Regulations 17 and 18 provide that, upon termination of a commercial agent’s agreement, the agent will have a right to either “compensation” or “indemnity”. If the Regulations say that compensation or indemnity is payable, then it is payable, even if the agent has no right to damages at common law in respect of the termination.
It is important to remember that the expiry of a commercial agency contract by effluxion of time in the normal course of events will amount to a termination giving rise to the right to a compensation or indemnity payment for the commercial agent, even if there was no expectation that the agreement would ever be extended or renewed. i.e. if an agency agreement is drawn up for a term of 1 year compensation would still be payable when the year is up.
The right recognises that the agent has played a part in the continuing development of the goodwill of the principal, and the intention is to compensate the agent for that by making the principal effectively buy out the agent’s goodwill.
The agent has a period of one year after the date of termination of the agreement to bring a claim.
In the UK, the basic position is that compensation will be payable to an agent upon termination of their agreement unless it is stated in the agreement that the indemnity alternative will apply.

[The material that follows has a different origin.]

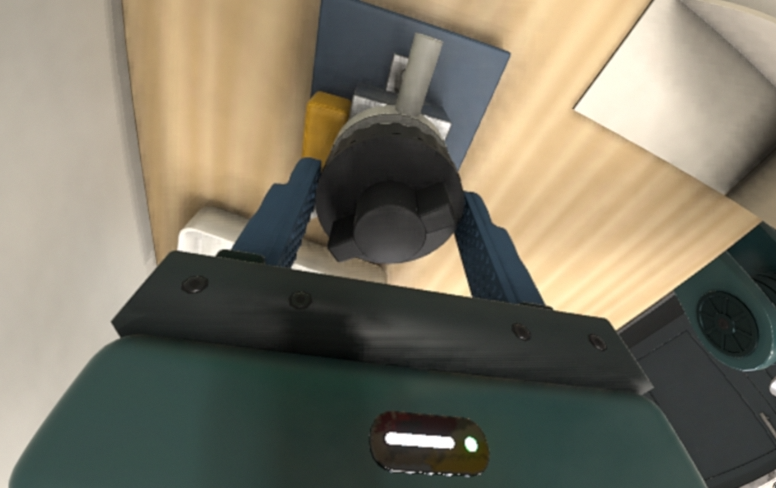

Under the indemnity alternative, the Regulations provide that a maximum amount of indemnity is one years’ commission, taken as an average of the last five years’ prior to termination of the agreement.
By contrast with the indemnity alternative, no maximum amount is specified for the compensation alternative. Under the compensation alternative, the proper basis for calculating the compensation is by reference to the loss of the value of the agency. The value of the agency is the amount that a hypothetical purchaser would be willing to pay for it as at the date of termination.

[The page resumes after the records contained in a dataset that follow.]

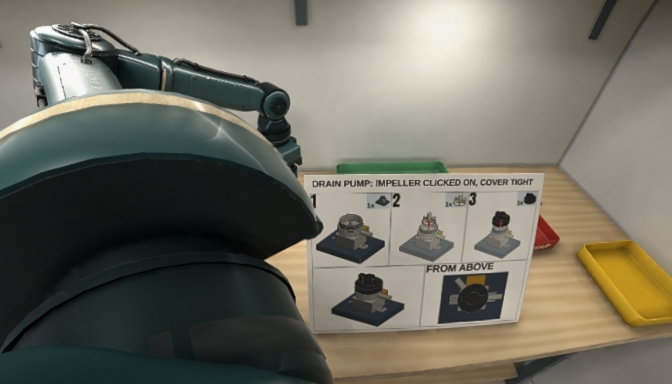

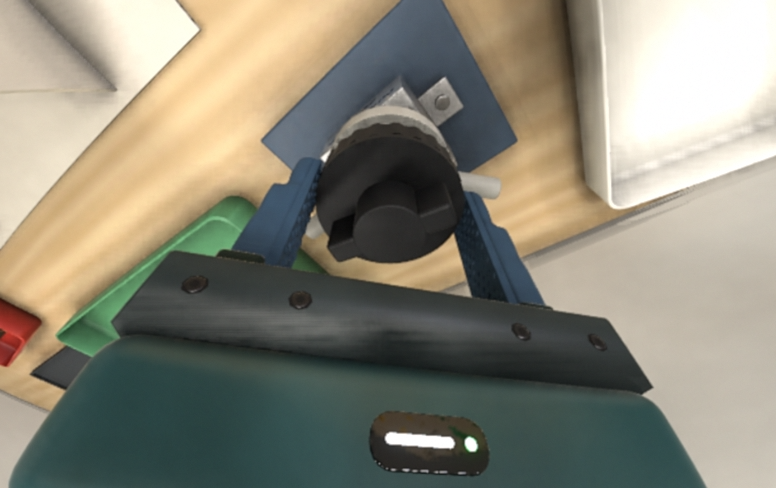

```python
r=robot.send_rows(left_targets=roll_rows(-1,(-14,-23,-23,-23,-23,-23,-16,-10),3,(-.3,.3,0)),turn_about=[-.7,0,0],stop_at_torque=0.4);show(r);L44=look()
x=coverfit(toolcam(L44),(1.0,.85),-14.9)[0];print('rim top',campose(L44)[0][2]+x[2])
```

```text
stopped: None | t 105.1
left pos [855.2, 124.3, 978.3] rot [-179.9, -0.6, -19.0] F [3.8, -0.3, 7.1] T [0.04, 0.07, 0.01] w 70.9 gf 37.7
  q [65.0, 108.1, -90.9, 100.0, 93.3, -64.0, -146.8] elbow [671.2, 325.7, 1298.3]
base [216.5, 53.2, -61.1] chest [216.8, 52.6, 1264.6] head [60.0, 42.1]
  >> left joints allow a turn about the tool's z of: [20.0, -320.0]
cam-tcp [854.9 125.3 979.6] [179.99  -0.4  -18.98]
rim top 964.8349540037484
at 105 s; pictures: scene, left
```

No right to indemnity or compensation will arise:
- Where the principal terminates in response to a fundamental breach by the agent. It is important to note that the principal should not delay in terminating, or else he will risk accepting the breach;
- Where the agent terminates for a reason unrelated to the principal, serious illness or age (i.e. retirement); and
- Where the agent assigns the agreement to another agent with the consent of the principal.
- Where the agent does not request compensation within one year of the termination.
It is important to note that the parties to an agency agreement cannot agree to exclude or reduce the agent’s rights in respect of regulations 17 and 18 before the agreement is terminated, and therefore any settlement in respect of indemnity or compensation can only be concluded after the expiry of the agreement.
As you can see from the above brief introduction to the Commercial Agents Regulations 1993, the decision to enter into a commercial agency agreement should not be made lightly.
It is vital that sound legal advice is sought prior to entering into a commercial agency agreement whether you are dealing as principal or as agent so as to protect your position whilst still creating a workable commercial relationship.